Something changed though. My friends started moving to New York, I revisited the place over an over, as an adult (and a traveler), and was surprised to find I didn’t hate it at all! Actually, New York was kind of fun.
Over the last few years I’ve visited about a dozen times. New York became the place where I reunited with friends, and the city where I took risks and made new ones. It’s where I attended my first TBEX conference and where I fell helplessly for my handsome boyfriend. Then, this summer my best friend moved to Brooklyn and I got to explore New York from an entirely new perspective.

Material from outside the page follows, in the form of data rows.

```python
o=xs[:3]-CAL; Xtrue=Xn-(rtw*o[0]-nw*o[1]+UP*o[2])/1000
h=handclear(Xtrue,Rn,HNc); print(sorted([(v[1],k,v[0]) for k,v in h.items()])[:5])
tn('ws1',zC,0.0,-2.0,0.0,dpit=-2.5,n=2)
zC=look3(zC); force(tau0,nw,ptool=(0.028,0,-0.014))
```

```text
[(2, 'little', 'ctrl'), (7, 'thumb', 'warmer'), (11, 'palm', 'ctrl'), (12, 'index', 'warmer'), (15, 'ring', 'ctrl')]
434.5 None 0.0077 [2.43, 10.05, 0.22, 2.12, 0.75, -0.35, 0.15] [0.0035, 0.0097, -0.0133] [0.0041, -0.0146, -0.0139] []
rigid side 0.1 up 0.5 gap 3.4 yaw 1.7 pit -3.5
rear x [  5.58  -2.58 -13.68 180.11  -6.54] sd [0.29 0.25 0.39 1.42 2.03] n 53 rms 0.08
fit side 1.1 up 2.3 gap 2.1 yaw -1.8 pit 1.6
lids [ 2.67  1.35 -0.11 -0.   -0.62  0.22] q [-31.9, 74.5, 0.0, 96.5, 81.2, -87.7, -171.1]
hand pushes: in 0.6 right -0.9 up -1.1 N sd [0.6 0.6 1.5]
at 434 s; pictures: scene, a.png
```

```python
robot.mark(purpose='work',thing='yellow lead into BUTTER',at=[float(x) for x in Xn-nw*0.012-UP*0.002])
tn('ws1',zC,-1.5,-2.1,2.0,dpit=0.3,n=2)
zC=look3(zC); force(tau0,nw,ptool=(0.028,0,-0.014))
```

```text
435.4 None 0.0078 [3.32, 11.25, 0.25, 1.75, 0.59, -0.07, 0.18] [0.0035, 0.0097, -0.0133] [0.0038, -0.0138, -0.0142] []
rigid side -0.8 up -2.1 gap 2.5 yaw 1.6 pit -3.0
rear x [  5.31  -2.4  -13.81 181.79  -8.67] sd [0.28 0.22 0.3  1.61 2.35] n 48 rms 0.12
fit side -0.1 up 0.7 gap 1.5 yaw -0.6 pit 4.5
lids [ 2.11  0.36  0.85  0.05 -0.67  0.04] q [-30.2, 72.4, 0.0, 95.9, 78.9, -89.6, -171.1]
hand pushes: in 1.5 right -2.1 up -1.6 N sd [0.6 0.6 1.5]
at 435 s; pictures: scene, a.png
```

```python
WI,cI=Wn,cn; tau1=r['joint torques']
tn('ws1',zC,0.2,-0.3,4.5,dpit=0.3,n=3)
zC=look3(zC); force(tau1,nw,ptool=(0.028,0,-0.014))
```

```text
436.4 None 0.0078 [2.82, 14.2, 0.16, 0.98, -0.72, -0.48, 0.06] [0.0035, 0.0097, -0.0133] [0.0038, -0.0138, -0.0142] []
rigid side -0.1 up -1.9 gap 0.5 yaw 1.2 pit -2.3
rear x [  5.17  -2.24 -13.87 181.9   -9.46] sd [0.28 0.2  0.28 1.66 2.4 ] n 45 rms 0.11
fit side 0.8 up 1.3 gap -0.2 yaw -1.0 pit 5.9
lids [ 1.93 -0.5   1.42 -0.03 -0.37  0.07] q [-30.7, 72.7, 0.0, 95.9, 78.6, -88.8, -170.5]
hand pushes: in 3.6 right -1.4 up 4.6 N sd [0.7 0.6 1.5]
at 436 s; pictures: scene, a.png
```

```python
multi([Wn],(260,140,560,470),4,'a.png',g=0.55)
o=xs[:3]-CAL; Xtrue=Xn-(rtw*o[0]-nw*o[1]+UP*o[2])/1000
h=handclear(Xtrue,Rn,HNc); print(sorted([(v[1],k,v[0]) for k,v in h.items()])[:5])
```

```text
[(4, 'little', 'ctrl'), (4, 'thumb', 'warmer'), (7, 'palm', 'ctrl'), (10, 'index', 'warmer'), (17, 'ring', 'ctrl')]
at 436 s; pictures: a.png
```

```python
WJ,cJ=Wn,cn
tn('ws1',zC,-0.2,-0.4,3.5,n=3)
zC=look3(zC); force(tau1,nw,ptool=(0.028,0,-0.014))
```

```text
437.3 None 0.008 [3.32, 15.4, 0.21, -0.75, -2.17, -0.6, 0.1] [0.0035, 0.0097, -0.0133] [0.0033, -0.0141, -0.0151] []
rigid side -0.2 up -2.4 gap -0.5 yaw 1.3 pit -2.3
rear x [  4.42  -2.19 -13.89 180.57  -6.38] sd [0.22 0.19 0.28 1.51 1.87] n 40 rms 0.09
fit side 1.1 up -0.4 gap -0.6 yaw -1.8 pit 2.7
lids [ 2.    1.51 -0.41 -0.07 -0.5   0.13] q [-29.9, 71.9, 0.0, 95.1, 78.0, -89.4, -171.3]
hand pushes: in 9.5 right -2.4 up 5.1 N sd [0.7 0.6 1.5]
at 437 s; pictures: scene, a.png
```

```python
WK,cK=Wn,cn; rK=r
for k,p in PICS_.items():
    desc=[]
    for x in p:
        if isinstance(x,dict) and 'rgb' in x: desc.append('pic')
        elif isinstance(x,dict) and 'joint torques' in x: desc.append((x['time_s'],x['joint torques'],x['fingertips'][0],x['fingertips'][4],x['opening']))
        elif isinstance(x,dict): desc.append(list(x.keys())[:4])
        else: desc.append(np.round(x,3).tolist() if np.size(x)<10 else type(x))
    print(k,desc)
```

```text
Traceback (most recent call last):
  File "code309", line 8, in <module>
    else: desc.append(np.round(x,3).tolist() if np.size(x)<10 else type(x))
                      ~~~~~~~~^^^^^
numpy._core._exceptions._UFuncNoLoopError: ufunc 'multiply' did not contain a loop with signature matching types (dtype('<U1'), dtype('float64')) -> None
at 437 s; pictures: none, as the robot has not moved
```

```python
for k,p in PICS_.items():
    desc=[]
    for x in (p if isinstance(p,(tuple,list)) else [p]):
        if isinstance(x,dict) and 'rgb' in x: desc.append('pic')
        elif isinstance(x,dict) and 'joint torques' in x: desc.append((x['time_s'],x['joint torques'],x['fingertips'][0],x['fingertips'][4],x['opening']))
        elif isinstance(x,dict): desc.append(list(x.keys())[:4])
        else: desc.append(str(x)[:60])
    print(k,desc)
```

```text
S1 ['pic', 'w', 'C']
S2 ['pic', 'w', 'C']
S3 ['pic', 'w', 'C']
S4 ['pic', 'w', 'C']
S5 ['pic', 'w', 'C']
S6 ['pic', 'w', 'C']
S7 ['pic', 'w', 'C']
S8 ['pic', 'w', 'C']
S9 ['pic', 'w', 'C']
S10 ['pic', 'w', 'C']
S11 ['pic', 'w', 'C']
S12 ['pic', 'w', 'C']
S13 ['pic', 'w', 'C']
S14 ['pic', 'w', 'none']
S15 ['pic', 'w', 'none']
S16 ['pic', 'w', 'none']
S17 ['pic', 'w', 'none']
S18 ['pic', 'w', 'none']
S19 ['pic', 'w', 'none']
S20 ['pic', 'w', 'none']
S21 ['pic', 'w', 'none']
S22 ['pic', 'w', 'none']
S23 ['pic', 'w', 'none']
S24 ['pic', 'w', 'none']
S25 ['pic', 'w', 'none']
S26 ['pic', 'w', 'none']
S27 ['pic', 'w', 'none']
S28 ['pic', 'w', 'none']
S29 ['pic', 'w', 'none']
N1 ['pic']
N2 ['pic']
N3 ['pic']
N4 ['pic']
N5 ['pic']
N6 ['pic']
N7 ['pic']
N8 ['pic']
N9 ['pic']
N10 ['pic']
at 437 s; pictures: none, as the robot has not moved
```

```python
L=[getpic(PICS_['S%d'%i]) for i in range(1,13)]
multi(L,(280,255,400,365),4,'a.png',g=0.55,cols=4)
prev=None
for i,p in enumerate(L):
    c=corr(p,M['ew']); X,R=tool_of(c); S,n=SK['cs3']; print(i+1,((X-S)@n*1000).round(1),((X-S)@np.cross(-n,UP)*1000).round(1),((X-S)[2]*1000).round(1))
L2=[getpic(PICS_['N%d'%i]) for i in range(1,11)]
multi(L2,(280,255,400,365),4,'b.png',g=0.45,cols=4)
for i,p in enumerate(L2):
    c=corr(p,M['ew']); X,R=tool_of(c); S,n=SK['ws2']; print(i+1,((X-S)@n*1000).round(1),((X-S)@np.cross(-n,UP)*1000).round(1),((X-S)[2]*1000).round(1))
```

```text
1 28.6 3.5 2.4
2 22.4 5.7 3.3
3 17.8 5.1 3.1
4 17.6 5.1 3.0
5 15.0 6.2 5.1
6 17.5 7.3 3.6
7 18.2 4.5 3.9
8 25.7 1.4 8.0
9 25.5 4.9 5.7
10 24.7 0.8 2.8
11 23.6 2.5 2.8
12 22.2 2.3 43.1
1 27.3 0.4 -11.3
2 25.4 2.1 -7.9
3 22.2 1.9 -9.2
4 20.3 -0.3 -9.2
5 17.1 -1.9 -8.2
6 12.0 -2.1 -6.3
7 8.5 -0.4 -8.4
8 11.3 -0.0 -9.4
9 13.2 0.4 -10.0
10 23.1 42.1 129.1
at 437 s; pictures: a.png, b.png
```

Basically, I stopped looking at New York through the eyes of a tourist, and started experiencing it, not quite as a local, but as someone who belonged and who felt comfortable. It’s not MY city, it probably never will be, but there are parts of me entangled in the tall buildings and city blocks. It’s a part of my story, and in some teeny tiny way I’m a part of it.
The ten year anniversary of 9/11 was this week, although that’s not why I wrote this. Honestly, it’s an event that touched me much more as a Washingtonian (who lives just minutes from the Pentagon) than as a New Yorker. Nonetheless I have been to New York dozens of times in the past ten years, it’s recovery coinciding with a lot of my own feelings and discoveries in the city. I feel a lot closer to New York now than I did 10 years ago, and it makes me happy that even after such horrible tragedy, the city is as vibrant and beautiful as ever.